ビニールタッキー 今年記憶に残っている出来事だと「バーベンハイマー」(※編集部注:「バービー」と「オッペンハイマー」を掛け合わせたインターネットミームをきっかけとする社会現象)があります。

村山 ああいう悪趣味なミームを作る人は必ずいますし、インターネットの時代に抑止するのも限度があるとは思うんです。今回は何がダメだったかと言うと、「バービー」のアメリカのX公式アカウントが乗っかったということですよね。日本で配給を担当するワーナー ブラザース ジャパンがすぐに遺憾の意を表し、本社に然るべき対応を求めて、アメリカのワーナー・ブラザースは正式に謝罪を行いました。日本の対応は早かったと思うんですが、米ワーナーが謝罪文を発表したあとも、「バービー」のアメリカのXアカウントにはミームに乗っかった引用ポストが数日消されずに残っていたんです。なので「バーベンハイマー」に関して自分は「本国ワーナーの対応がよくなかった件」として認識しているのですが、SNSではいろんな人が謎の喧嘩を始めたりして。
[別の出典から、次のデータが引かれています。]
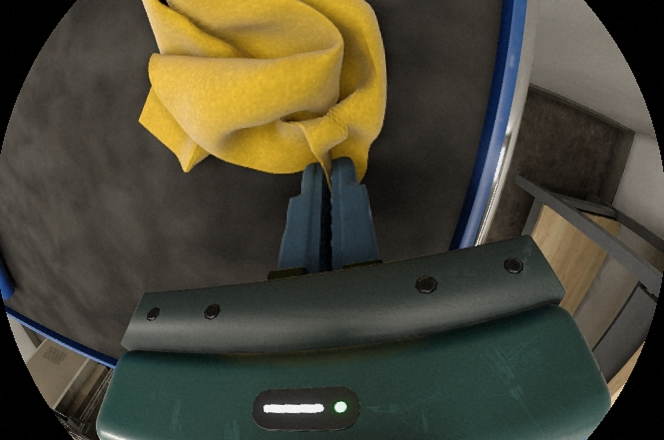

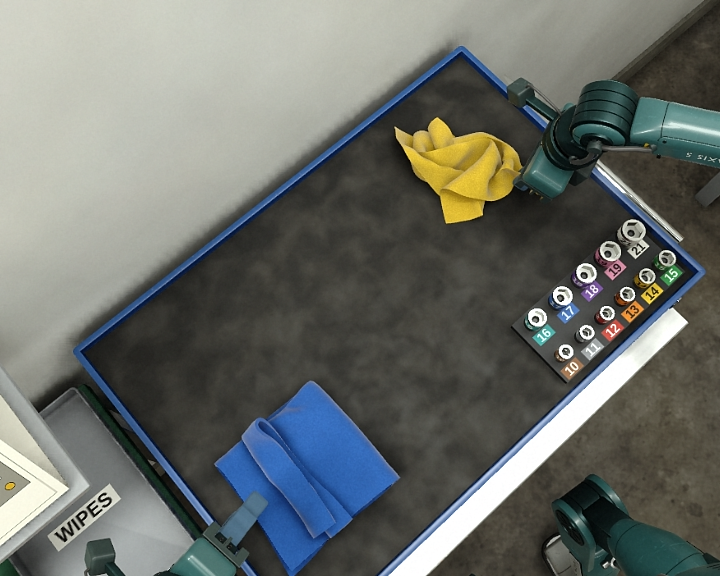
「だからハリウッドの映画はダメなんだよ」みたいな筋違いの批判をしたり作品を貶めるような人も出てきて、そういう周辺の騒ぎのほうが大きく見えてきてしまった。本質とは関係ないところで起きる論争の虚しさを感じました。ネット上の論争のすべてが不毛なわけではもちろんなくて、可視化された問題に対してみんなで話し合いましょうというのはいいことだと思うんですが、さすがに無意味なののしり合いを見るとげんなりはします。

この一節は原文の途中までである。